Nenhum homem
recebeu da natureza o direito de comandar os outros.
A liberdade é um presente
do Céu, e cada indivíduo da mesma espécie tem o direito de a gozar, tão
rapidamente atinja a idade da razão,
Se a
natureza estabeleceu qualquer autoridade, é o poder paternal ; mas esse poder
tem, também, os seus limites ; e no estado natural ele acabaria logo que
os filhos estiverem em estado de saberem conduzir os seus próprios destinos.
Toda e
qualquer outra autoridade vem de outra origem que a natureza. Que se examine
bem e conseguiremos que essa autoridade, tal como acontece com o azeite, suba á
superfície da água ; ou a força e a violência daquele que dela se
apoderou, pensando-se « único » ; ou o consentimento dos que se
submeteram por um contrato feito ou suposto entre eles e aqueles a quem eles
deferiram a autoridade provisoriamente.
O poder que
se adquire pela violência não é que uma usurpação e não dura mais que a força
do que comanda o conduz sobre a dos que obedecem ; de forma que se os últimos se tornam, por sua
vez, os mais fortes, e que agitam e retiram o jugo, fazem-no com tanto direito
e justiça que o outro que lhes havia sido imposto, e se impunha com toda a
severidade.

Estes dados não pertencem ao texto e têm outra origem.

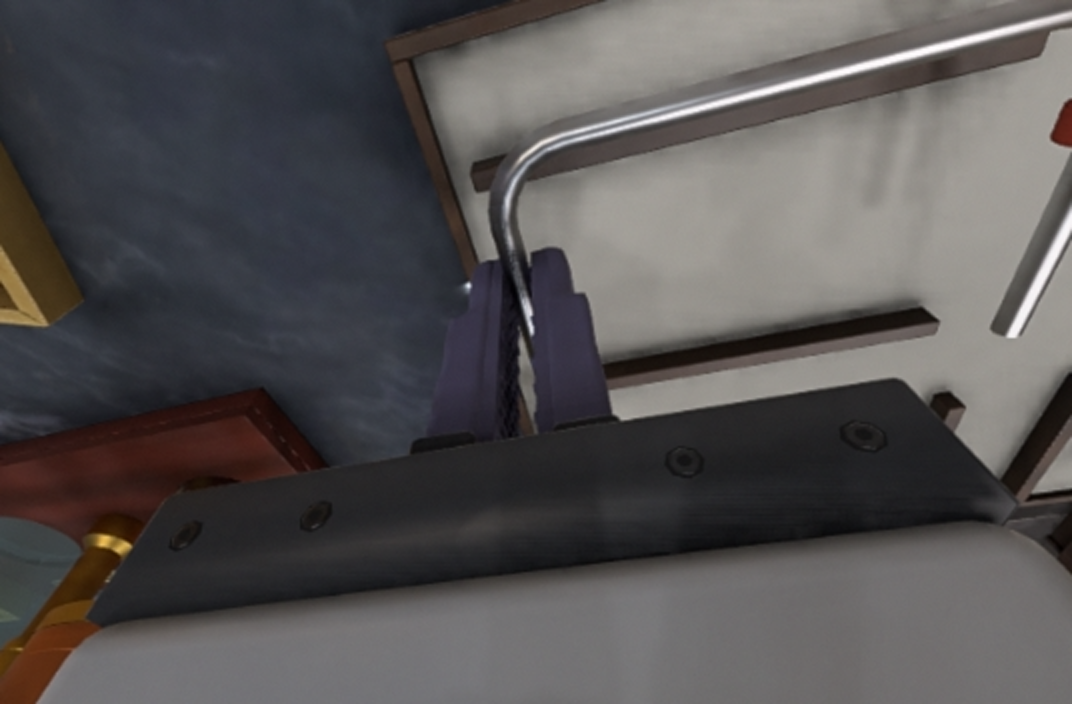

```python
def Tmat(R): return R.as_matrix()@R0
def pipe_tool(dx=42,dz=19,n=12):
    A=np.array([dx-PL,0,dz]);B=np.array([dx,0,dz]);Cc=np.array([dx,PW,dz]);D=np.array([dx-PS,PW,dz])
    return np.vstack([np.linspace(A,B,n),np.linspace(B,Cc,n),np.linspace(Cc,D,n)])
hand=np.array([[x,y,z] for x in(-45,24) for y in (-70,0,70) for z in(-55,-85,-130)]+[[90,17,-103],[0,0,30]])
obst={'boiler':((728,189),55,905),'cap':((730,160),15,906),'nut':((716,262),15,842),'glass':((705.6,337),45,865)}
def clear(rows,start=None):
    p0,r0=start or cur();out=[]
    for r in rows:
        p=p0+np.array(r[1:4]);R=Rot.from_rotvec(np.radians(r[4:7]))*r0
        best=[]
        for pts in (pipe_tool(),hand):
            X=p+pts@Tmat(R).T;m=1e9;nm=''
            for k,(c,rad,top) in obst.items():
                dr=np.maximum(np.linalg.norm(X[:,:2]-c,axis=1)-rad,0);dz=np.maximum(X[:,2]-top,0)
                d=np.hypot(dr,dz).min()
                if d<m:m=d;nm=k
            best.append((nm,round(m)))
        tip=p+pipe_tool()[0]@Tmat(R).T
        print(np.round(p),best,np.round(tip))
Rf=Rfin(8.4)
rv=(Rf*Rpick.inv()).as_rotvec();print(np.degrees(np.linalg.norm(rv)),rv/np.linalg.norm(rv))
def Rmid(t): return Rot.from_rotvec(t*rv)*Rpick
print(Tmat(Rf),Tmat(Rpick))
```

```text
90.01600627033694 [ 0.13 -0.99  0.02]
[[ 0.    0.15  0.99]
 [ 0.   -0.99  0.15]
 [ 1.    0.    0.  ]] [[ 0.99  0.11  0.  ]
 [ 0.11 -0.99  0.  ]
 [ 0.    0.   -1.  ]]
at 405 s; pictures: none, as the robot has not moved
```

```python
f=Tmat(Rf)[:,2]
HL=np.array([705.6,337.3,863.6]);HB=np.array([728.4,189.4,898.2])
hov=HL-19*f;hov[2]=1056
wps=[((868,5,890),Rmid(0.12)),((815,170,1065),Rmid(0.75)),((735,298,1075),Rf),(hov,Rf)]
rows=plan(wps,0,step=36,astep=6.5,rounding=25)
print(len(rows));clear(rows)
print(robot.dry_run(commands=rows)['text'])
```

A mesma lei que fez a autoridade a derrota então ; é a lei do
mais forte.
Por vezes a
autoridade que se estabelece pela violência muda de cariz ; é quando ela
continua e se mantém com o consentimento expresso dos que foram submetidos :
mas mas ela entra, por aí por outra forma, quando o « mandão » se
arroga o direito ao exercício da tirania.
O poder que
surge do consentimento dos povos supõe, necessariamente, condições que tornam o
uso legítimo útil à sociedade, sobretudo em República, fixando-a e
restringindo-a entre limites ; pois o homem não pode nem deve dar-se
inteiramente e sem reservas a um outro homem, porque tem um mestre superior
acima de tudo, a quem só pertence por inteiro.
É Deus, cujo
poder é sempre imediato sobre a criatura, mestre tão cioso como absoluto, que
nunca perde os seus direitos nem os cede a outrem.
Permite,
pelo bem comum e a manutenção da sociedade que os homens estabelecem entre
eles, uma ordem de subordinação, que obedeçam a um deles ; mas, quer que
seja pela razão e com medida, e não cegamente e sem reservas, afim de que, a
criatura não se arrogue os direitos do Criador.
Toda e qualquer
outra submissão é um verdadeiro crime de idolatria.
Ajoelhar
perante um homem ou perante uma imagem é apenas uma cerimónia exterior, em que
o verdadeiro Deus, que pede o coração e o espírito, não se preocupa, e que
abandona à instituição dos homens para fazer, como lhes convier, marcas de um
culto civil e político, ou um culto de religião.
Assim, não
são essas cerimónias, em si mesmas, mas o espírito do seu estabelecimento que
torna a prática inocente ou criminosa.
Felizmente,
vivemos num país considerado civilizado, não num do Terceiro Mundo, ou
afro-asiático onde sem escrúpulo algum se ajoelham, os seres humanos face a
outro ser humano, num cerimonial que não significa que o que se pretendeu que
significasse, mas entregar o seu coração, o seu espírito e a sua conduta, sem
qualquer reserva, à vontade e ao capricho de uma pura criatura, fazer o único e
último motivo das suas acções, sendo seguramente um crime de lesa-majestade
divina ao primeiro chefe.
Não !
Um primeiro-ministro ou um presidente da República merece tanto respeito como o
mais pobre dos cidadãos, que só o é porque eles assim entendem que ele seja.